Todavia, o retrato que G. Welles, em 1927, ou em qualquer outra época, faz da rapaziada portuguesa é nojento, e revela como os "bifes" nos viam num passado não muito longínquo. Por sinal vivi até à adolescência numa colónia britânica no Alentejo baixo, e o retrato do tacanho do Welles peca por defeito. O pessoal não usava remendos mas buracos na roupa, no estômago, nas carnes e no íntimo, a maioria deles causados pelos pares do G. Welles.
Abração
Gil Teixeira
fortíssimo este texto. Mas qual é a explicação para este estado de coisas que dura há 5 séculos?
Em pequeno ouvi muitas vezes dizer que as elites portuguesas tinham desaparecido em Alcácer Quibir e determinado o futuro negro do pais. Mas nunca acreditei muito nisso. Acho que é algo cultural.
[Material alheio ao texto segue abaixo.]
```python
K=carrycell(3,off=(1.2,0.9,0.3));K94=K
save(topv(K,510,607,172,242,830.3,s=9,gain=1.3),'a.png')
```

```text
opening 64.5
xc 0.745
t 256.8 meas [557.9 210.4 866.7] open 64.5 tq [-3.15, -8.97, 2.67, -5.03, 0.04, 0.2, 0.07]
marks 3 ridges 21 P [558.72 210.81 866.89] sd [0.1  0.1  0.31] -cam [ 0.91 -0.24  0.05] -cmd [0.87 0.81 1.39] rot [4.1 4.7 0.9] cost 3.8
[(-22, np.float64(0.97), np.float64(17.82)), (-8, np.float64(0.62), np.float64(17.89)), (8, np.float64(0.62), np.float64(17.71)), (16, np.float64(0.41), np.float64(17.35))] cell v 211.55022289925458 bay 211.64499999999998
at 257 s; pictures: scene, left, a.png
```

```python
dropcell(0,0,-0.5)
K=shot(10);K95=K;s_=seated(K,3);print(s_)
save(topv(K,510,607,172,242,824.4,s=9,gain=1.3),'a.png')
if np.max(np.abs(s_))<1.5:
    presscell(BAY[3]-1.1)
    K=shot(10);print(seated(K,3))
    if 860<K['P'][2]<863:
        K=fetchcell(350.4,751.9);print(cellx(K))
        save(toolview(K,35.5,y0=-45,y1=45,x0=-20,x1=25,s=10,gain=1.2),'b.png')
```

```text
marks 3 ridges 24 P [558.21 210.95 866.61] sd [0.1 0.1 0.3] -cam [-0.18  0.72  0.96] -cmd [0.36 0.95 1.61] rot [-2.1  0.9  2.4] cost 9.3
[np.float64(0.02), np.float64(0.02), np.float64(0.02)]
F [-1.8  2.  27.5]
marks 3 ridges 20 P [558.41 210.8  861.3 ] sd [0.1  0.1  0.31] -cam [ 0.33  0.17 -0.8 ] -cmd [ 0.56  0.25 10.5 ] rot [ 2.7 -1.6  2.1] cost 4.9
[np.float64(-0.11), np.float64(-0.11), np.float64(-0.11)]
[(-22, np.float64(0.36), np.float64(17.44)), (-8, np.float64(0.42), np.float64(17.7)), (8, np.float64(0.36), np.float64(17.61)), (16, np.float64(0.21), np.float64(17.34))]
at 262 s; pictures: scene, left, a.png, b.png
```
Acho que tem a ver com a tendencia para a arrogancia e o facto de esta não fazer parte dos pecados mortais.
as pessoas que têm um mínimo de sucesso tornam-se arrogantes, o sucesso passa a ser visto como um «mal», um empresário é uma pessoa mal vista, inovar, fazer as coisas avançar, é visto como se de um pecado se tratasse.
O drama do fim do séc xv não terá sido essa batalha mas a expulsão dos empresários - que eram judeus.
O certo, certo, é que me farto de ouvir as pessoas falarem dos empresários como se fossem ladrões. Inveja? O certo certo é que quase só vai para empresário quem não consegue arranjar emprego. O certo certo é que os cursos de empreendedorismo no ensino oficial são só para aqueles que abandonam o ensino obrigatório. Ser empresário é próprio dos «burros» neste pais.E assim não há desenvolvimento possível.